Jaijeet Roychowdhury is a Professor of EECS at the University of California at Berkeley. His research interests include machine learning, novel computational paradigms, and the analysis, simulation, verification and design of cyber-physical, electronic, biological, nanoscale and mixed-domain systems. Contributions his group has made include the concept of self-sustaining oscillators for Ising-based and von Neumann computation, novel machine-learning techniques for dynamical systems, theory and techniques for oscillator phase macromodels, injection locking and phase noise, multi-time partial differential equations, techniques for model reduction of time-varying and nonlinear systems, and open-source infrastructures for reproducible research.
Roychowdhury received a Bachelor’s degree in electrical engineering from the Indian Institute of Technology, Kanpur, India, in 1987, and a Ph.D. degree in electrical engineering and computer science from UC Berkeley in 1993. From 1993 to 1995, he was with the Computer-Aided Design (CAD) Laboratory, AT&T Bell Laboratories, Allentown, PA. From 1995 to 2000, he was with the Communication Sciences Research Division, Bell Laboratories, Murray Hill, NJ. From 2000 to 2001, he was with CeLight Inc. (an optical networking startup), Silver Spring, MD. From 2001-2008, he was with the Electrical and Computer Engineering Department and the Digital Technology Center at the University of Minnesota in Minneapolis.

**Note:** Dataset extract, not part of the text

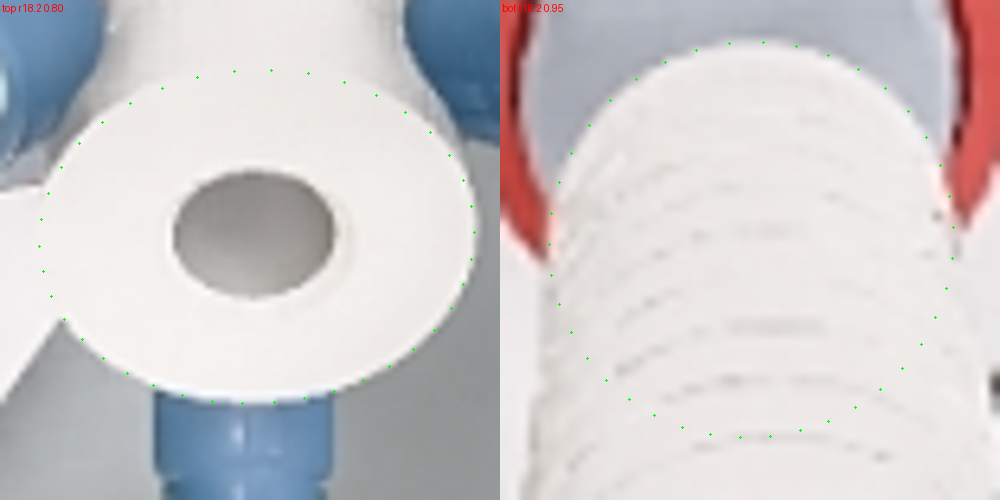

Roychowdhury was cited for Extraordinary Achievement by Bell Laboratories in 1996. Over the years, he has authored or co-authored seven best or distinguished papers. He has served on technical and administrative committees within several conferences and professional organizations, including ICCAD, DAC, DATE, ASP-DAC and CEDA. Roychowdhury was a co-founder of Berkeley Design Automation, a startup later acquired by Mentor Graphics. He is a Fellow of the IEEE.
*Established in 2009, the Eleanore Hale Wilson Fund supports engineering field leaders for travel to Minnesota to share their expertise and discoveries with University of Minnesota graduate students, faculty, and alumni. The fund also supports the receptions held in honor of each speaker.